My favorite album is Metallica’s Master of Puppets. I first heard it when I was just about to be a teenager. I don’t see anything toppling it from its pedestal and maybe nothing will. When researching for a write up on last week’s Life of Agony premiere, I dug up a huge cross-section of articles explaining the stranglehold that music from our teenagers has on our brain, some more scientific, some less. These pieces of literature all agree that the human brain is in a sense primed to receive music between the ages of about 12 to 22.

In my life that window coincided with what people may remember as the golden age of music piracy, roughly between the time the RIAA sued Napster in 1999 and The Pirate Bay trial in 2009. One legal proceeding made music piracy a global, normal idea. The other began the process of dismantling torrent networks so that piracy was no longer the single easiest way to acquire music. Spotify’s U.S. launch in 2011 finished that process. These are general signposts, not definitive starting guns and finish lines, but they coincide very closely with the time I began high school and finished undergraduate college.

Why am I imposing myself onto this sort-of rough recent history lesson? For two reasons. First, because most of the 20 somethings working in the music industry now, as bands, lower level employees, PR reps and grunts, probably rode into the industry on that same wave of free music culture, and so the experience of living in the thick of Bittorrent and its ilk may have a big impact on the way people booking shows and signing bands think of music. Second, because in that time frame I adopted a quirk which, I think, illustrates a facet of the way we, as metalheads, imagine the bodies of an artist’s work.

For most of that time, I listened to discographies backward.

I’ve been doing things backward since childhood. In school, I would read the last chapters of my textbooks first and then work backward. In catechism as a young Catholic, I read the bible backward. I already knew how the bible started. “Let there be light” bored me to tears. As it turns out, opening your understanding of Christianity with the book of Revelations will make most of the rest of the text similarly boring. Schooling mostly consisted of a book, which contained the whole of the information I was expected to know, and an accompanying lecture which contained basically the same information. By knowing where the lecture was going by the end, I could read whatever I wanted in class at my own pace and still answer questions correctly. At least that was the idea. It didn’t always work in practice, but it got me through catechism and junior high.

Not long after that, I got into Metallica and absorbed Master of Puppets early on, which left the rest of their discography sort-of disappointing with the exception of Load, which I purchased in the middle of their acclaimed 80’s albums. Load was so unlike the other material that it was still exciting, but if I had heard The Black Album first, I imagined that I would not have appreciated it. After all, the Amazon reviews page tore it to shreds.

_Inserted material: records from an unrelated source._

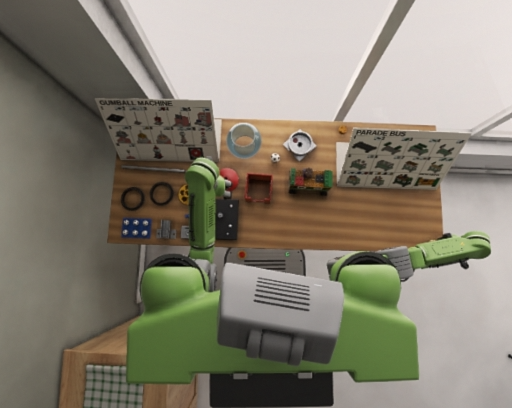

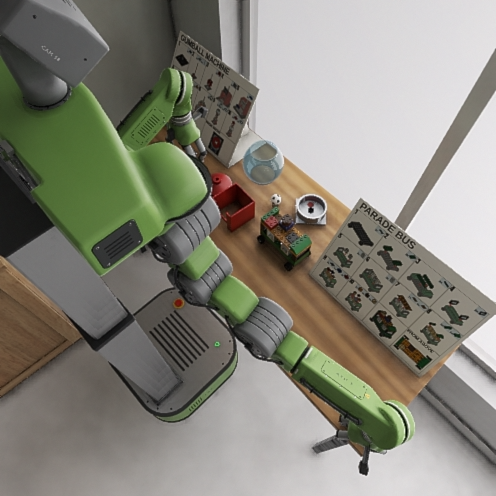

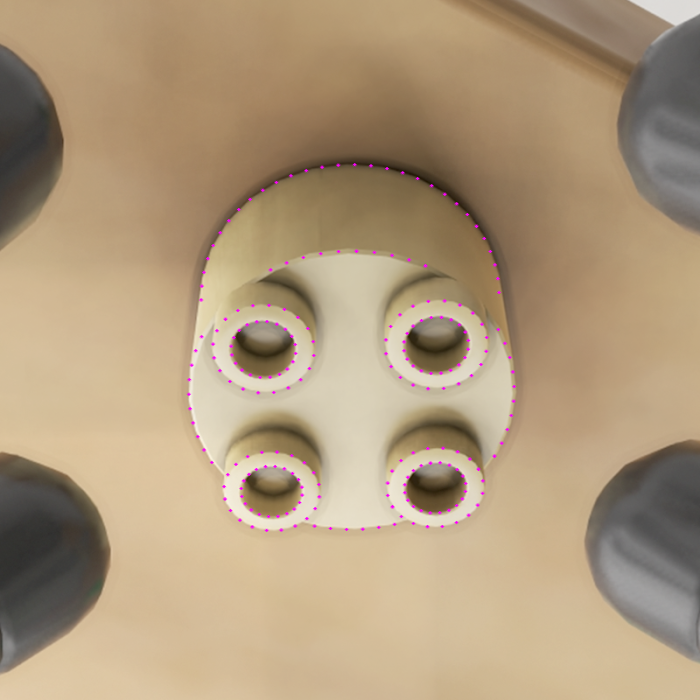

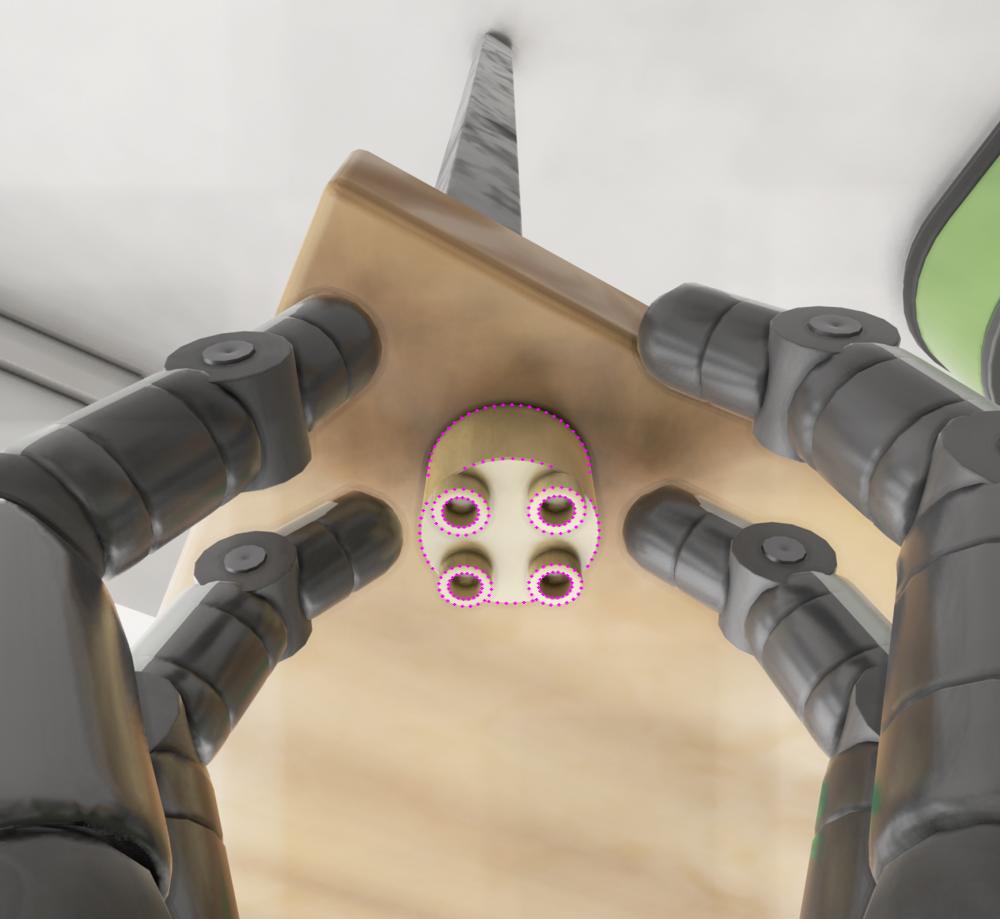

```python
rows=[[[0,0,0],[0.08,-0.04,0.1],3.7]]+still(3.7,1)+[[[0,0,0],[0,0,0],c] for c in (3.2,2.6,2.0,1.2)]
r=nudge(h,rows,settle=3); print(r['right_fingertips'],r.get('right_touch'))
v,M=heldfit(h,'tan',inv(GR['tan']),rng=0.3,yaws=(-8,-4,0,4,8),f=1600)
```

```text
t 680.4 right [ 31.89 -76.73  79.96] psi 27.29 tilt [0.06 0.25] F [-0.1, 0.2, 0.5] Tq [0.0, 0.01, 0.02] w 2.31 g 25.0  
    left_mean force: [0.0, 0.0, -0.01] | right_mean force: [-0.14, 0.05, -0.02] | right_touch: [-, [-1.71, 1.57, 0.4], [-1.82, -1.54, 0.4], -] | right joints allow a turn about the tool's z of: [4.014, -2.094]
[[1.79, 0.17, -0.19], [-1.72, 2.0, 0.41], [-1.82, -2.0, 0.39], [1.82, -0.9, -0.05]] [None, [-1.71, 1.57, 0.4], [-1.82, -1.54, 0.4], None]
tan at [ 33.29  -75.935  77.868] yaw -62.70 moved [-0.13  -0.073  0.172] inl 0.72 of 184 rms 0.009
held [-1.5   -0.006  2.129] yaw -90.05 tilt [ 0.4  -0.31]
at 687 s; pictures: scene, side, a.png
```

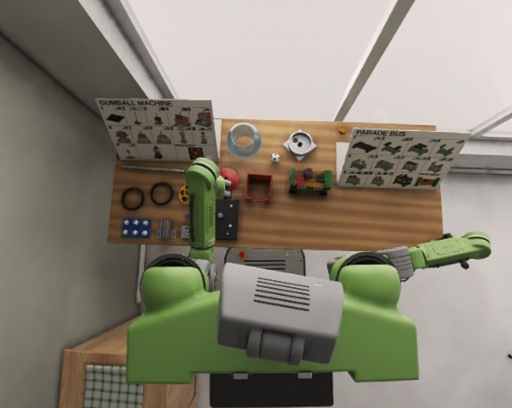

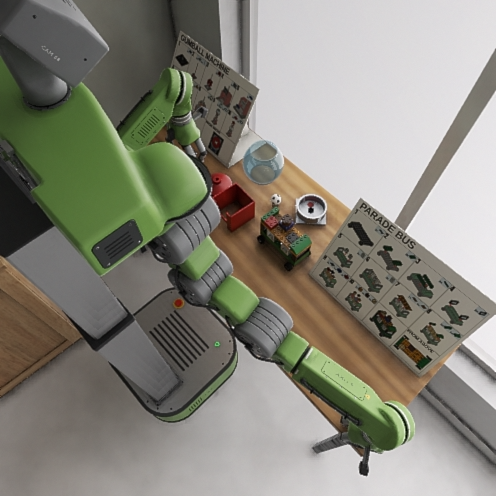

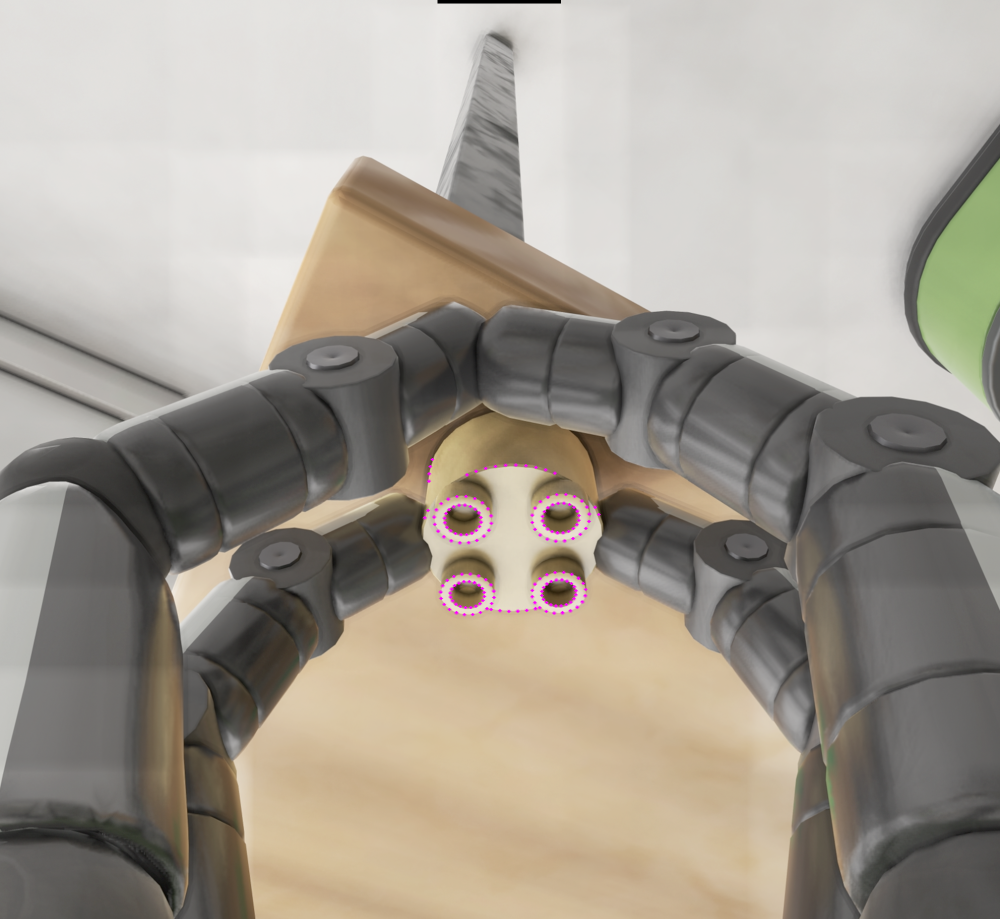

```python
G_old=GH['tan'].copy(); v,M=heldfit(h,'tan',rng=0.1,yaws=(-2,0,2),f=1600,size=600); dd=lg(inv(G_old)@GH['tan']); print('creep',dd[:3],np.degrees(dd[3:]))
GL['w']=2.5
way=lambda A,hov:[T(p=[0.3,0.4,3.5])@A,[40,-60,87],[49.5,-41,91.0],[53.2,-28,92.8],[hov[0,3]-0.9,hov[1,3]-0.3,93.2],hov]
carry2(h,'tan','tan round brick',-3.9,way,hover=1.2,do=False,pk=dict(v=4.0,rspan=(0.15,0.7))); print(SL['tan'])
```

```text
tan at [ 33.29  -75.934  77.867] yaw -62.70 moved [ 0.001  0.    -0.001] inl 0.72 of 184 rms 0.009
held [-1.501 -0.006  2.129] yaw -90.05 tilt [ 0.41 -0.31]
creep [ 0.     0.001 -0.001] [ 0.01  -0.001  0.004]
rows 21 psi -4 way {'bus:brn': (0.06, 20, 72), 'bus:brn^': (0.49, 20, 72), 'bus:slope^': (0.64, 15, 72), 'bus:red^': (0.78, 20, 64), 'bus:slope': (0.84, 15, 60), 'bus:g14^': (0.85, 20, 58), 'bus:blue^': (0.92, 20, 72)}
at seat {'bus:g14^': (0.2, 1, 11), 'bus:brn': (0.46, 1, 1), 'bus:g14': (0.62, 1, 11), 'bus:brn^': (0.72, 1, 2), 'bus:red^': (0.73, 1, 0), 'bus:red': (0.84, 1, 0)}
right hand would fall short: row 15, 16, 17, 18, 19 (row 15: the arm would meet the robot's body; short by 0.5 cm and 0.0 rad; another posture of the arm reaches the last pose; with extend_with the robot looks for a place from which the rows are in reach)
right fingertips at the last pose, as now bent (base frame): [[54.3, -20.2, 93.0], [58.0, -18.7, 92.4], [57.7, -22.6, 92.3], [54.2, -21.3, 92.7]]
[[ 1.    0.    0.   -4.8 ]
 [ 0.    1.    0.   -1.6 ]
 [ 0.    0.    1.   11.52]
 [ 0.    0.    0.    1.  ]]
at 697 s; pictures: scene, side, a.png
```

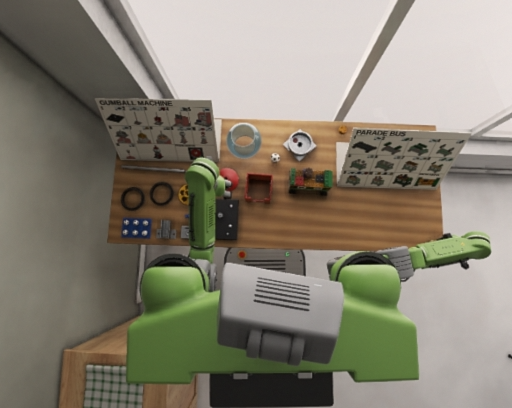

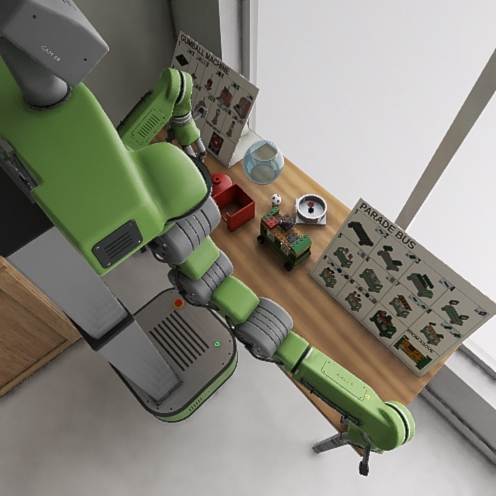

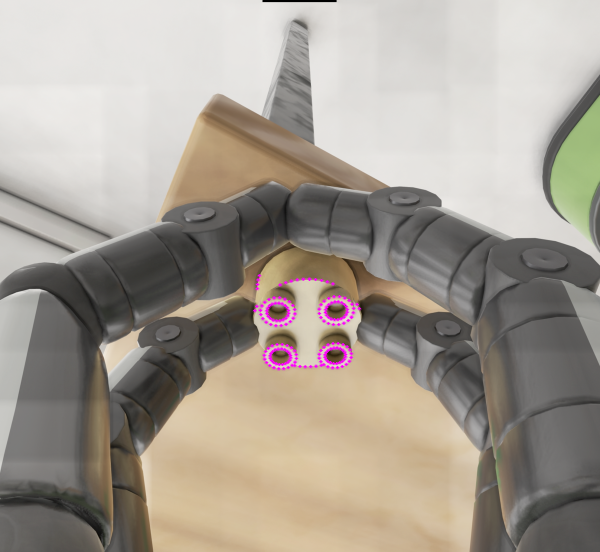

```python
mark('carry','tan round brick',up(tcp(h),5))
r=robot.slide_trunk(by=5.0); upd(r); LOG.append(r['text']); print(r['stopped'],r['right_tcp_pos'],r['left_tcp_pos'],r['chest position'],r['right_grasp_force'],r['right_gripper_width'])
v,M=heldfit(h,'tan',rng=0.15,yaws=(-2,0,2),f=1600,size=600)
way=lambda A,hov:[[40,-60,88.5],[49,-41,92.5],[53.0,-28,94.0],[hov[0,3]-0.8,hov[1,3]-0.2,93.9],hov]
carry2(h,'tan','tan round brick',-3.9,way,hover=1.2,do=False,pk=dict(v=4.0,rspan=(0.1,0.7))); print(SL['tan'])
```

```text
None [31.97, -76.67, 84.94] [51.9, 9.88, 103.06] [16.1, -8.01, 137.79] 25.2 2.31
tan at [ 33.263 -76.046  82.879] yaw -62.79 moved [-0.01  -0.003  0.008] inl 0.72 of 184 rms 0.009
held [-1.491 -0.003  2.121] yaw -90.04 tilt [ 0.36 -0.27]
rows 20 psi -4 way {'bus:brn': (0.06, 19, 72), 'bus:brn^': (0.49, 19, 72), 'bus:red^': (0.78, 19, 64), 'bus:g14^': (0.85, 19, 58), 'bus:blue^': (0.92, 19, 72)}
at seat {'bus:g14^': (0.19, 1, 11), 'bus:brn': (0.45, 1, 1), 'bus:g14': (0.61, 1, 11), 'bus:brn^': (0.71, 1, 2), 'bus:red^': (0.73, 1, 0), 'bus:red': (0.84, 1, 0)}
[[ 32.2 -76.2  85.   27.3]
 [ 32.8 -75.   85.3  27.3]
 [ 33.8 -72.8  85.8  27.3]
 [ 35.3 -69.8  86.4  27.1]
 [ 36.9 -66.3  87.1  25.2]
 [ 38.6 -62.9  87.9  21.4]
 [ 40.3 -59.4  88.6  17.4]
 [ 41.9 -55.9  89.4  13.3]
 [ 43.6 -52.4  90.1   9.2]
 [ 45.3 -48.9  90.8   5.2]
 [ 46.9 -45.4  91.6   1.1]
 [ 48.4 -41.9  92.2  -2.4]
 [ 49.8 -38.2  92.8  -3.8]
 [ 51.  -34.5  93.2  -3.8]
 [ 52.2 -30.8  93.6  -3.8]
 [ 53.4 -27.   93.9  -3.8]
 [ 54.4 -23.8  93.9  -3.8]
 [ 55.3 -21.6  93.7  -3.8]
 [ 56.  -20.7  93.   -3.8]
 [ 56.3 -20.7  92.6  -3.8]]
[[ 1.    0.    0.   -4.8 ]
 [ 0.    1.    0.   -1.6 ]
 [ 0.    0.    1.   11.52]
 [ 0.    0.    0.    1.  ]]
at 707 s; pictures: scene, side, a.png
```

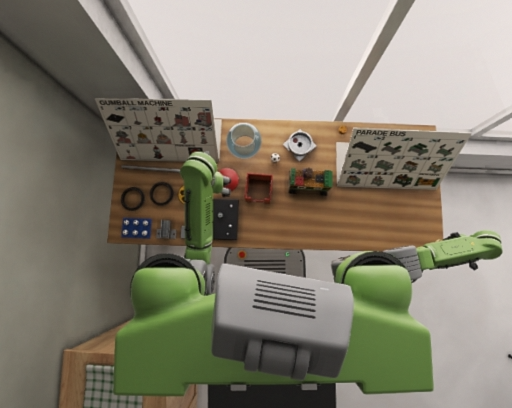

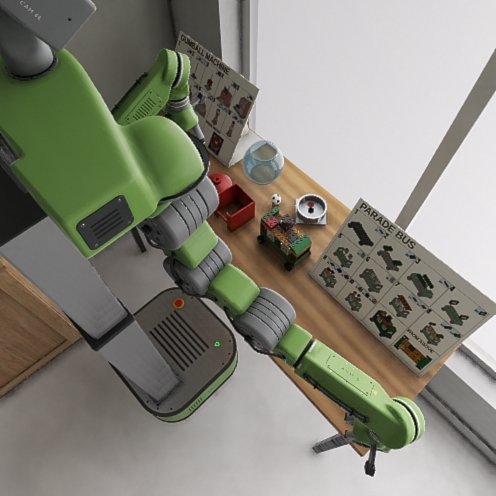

As a result, when I would download a discography, I tended to listen to the newest album first, and then work my way back to the earliest. My first Amorphis album was Skyforger. My last Opeth album was Orchid until Watershed was released. I fully digested South of Heaven before I heard Reign in Blood (this many explain some of why it sounds so boring to me).

I suspect this is why some of my favorite records come in the middle of a band’s discography (Domination) while their early fan favorites can leave me a little bored (Altars of Madness). I have no proof, of course, but this train of thought did lead me to begin working on another data project involving average review scores, which will hopefully be out there soon.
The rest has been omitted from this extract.